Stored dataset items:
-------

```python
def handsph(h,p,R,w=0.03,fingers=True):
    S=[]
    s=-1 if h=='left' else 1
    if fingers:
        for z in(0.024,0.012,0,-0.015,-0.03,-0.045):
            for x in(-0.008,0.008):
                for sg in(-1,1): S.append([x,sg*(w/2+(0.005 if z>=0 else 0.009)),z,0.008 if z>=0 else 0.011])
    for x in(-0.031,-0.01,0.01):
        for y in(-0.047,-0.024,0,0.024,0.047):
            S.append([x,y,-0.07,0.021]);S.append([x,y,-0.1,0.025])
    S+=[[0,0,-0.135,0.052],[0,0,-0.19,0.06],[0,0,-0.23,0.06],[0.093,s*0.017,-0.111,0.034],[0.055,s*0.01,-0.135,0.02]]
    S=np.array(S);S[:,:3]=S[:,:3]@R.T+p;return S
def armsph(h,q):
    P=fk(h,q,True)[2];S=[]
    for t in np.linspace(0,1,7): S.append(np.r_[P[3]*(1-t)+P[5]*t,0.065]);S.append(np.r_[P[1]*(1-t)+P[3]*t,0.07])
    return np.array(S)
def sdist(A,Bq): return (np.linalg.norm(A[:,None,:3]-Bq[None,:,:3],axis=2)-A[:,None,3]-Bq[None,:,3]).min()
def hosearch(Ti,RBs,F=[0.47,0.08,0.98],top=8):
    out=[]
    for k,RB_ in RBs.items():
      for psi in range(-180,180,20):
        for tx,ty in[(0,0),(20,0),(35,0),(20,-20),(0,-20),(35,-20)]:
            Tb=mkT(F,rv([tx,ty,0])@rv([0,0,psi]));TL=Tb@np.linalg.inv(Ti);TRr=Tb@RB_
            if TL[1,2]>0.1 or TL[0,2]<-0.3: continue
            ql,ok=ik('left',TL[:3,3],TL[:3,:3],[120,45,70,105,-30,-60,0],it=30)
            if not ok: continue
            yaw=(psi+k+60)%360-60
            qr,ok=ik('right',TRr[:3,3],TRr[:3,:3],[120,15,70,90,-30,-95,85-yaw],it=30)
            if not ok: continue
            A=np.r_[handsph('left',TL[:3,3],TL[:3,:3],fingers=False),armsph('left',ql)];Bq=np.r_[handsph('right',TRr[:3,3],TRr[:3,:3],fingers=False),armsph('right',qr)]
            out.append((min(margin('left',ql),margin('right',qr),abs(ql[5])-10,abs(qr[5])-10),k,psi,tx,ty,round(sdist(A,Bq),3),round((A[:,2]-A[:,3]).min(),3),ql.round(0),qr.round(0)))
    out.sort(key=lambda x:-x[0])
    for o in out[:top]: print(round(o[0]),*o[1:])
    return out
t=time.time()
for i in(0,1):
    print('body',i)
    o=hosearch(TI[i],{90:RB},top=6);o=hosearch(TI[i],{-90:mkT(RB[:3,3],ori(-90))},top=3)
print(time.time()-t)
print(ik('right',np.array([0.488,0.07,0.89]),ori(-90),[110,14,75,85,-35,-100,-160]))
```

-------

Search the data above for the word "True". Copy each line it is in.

def handsph(h,p,R,w=0.03,fingers=True):
    P=fk(h,q,True)[2];S=[]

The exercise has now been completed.